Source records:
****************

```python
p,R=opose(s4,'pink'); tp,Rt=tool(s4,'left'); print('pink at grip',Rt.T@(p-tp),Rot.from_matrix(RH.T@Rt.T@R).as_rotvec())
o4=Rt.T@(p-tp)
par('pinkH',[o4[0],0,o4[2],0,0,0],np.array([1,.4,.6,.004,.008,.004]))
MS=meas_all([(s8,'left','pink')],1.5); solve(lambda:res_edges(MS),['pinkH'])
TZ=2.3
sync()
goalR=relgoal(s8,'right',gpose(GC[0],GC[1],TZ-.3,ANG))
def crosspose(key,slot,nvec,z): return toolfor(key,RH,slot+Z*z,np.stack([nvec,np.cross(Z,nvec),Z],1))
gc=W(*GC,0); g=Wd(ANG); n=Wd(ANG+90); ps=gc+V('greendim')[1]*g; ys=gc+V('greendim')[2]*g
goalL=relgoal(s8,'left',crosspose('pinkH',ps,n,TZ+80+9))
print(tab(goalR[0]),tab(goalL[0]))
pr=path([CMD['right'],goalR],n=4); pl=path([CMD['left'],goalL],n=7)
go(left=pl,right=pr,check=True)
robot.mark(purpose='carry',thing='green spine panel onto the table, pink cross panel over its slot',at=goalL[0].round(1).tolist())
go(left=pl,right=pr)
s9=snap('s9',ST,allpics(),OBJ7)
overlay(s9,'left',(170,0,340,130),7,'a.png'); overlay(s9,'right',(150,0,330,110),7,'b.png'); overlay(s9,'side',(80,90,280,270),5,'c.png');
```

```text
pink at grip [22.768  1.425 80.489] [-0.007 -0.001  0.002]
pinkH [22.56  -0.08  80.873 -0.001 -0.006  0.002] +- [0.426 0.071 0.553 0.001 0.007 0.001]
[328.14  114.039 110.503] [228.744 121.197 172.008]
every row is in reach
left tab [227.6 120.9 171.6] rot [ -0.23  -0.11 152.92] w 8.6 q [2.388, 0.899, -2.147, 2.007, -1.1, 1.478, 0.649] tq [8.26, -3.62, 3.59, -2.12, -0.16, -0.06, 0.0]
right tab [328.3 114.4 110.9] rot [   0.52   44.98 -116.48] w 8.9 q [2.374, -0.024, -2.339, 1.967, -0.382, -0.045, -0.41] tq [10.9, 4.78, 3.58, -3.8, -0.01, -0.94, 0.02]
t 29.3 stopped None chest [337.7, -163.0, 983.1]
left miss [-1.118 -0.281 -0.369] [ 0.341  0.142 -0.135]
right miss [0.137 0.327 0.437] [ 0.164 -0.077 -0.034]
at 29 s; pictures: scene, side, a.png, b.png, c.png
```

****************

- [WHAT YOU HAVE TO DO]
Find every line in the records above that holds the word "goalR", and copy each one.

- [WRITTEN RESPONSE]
goalR=relgoal(s8,'right',gpose(GC[0],GC[1],TZ-.3,ANG))
print(tab(goalR[0]),tab(goalL[0]))
pr=path([CMD['right'],goalR],n=4); pl=path([CMD['left'],goalL],n=7)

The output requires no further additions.